As part of an upcoming series of articles on reloading, Carteach dialed up Lee Precision on the confusatron and ordered up a bunch of gear that any new hand loader might set themselves up with. Plunking down my hard earned Plasti-cash, a great big pile-o-goodies was purchased.
Lee Precision has been in the business of supplying gear to hand loaders for a long... long... LONG... time. My own adventures in reloading began at the tender age of 13 with a Lee Loader, a big mallet, and a part of the barn my Dad didn't mind me blowing up. That Lee Loader was the only way a poor kid could shoot a lot. Dad would supply lots of .22 for rodent control, but anything else was on my dime.
To this day, the Carteach reloading bench (Okay... it's more like a shop) still has it's fair share of Lee reloading gear in use. It's not just for beginners. There may be better quality hand loading tools in some cases, but there probably isn't a better value out there. Once the tool can do the job, everything else is just shine and convenience.
It's with that in mind that I unboxed a new Lee Ergo-prime this morning. It's the latest and greatest hand priming tool offered by Lee, and may take the place of my venerable Lee Auto prime. Shown here side by side, whats not plain is just how many shell cases have been primed on my beloved Auto-Prime. Conservatively.... tens of thousands of cases have found their way onto this gadget. At a guess, perhaps three thousand a year for the last twenty years or so. Everything that didn't get primed on the Progressive, was done by hand on the old Lee unit.
Now, Lee has updated and upgraded their old standby. They still offer the Auto Prime, and it's as popular as ever. Still, there was room for improvement in both safety and ease of use. Lee made those changes and called it 'The Ergo-Prime'. The older Auto Prime was not supposed to be used with all makes of primer, most notably leaving Federal's offering by the wayside. Supposedly there was a danger in using the Federal primers on the Auto Prime. In addition, there are specific limits to the number of other brand primers which should loaded into the Auto Prime, according to Lee.
The new Ergo-Prime has none of those limitations. Through an interesting design, the actual priming operation is done on a different 'plane' than the primer tray. With each hand motion, a primer is seated into the case while another is 'elevated' to the primer ram feed for the next case. This can make for an occasional miss, with a second (no pressure) squeeze being needed to feed the next primer (This may smooth out with use).
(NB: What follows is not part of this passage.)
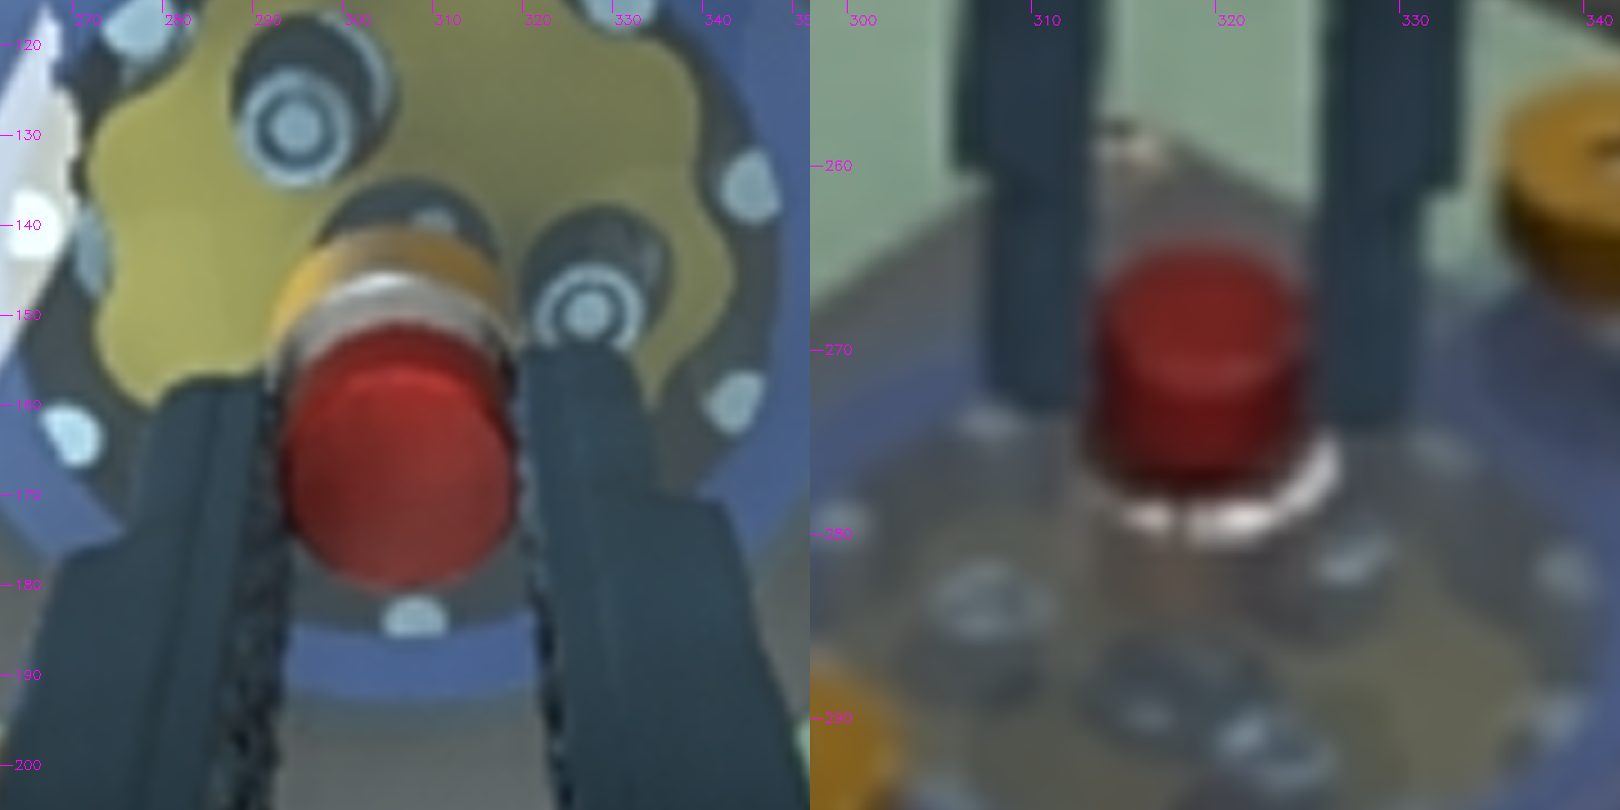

The Auto Prime had another limitation.... it's ergonomics. The primer is seated with thumb pressure on that unit, and after a few hundred primers even Superman's thumbs would get tired. The Ergo-Prime uses the entire hand in a natural squeezing motion to seat the primer, a powerful and easy operation.
In use, primers are laid into the feed tray right from the primer box. If needed, the primer tray is a 'flip-tray', and shaking the primers gently will turn them over into the proper orientation. I'll say, in all honestly, that Lee's take on a flip-tray here is not nearly as smooth and easy to use as RCBS's. It works, just not as fast, nor without a small amount of fiddly poking at recalcitrant primers. There is a learning curve, as a slower smoother motion in working the flip-tray makes it work better.
Seating primers with the Ergo-Prime is... nice. There is a very high amount of 'feel' to the operation, letting the user judge both seating pressure and depth easily. This takes a slight bit of getting used to, as the design presents quite a lot of leverage and power to the user. As I was priming Lake City military brass today, there were a few 'crimp' issues to overcome. Most of the brass had the military crimp swaged out, but not always to perfection. Some cases took extra effort to seat primers into. In a few cases, the $#@!&%$ crimp must have been missed, as the primer seating operation literally shaved away the crimp, damaging the primer at the same time. Out of the 450 once fired Lake City military cases primed in the course of roughly 45 minutes, 10 were lost to tight pocket/crimping issues. In Carteach's experience, this is not bad at all.
Does the tool work? Yes, without a doubt. Is it worth the asking price? Once again, yes, even when taking into account that a set of special shell holders must also be purchased. Will it replace the Fat Man's beloved Auto Prime? That remains to be seen. Let me load ten or twenty thousand rounds with it first, and we shall see.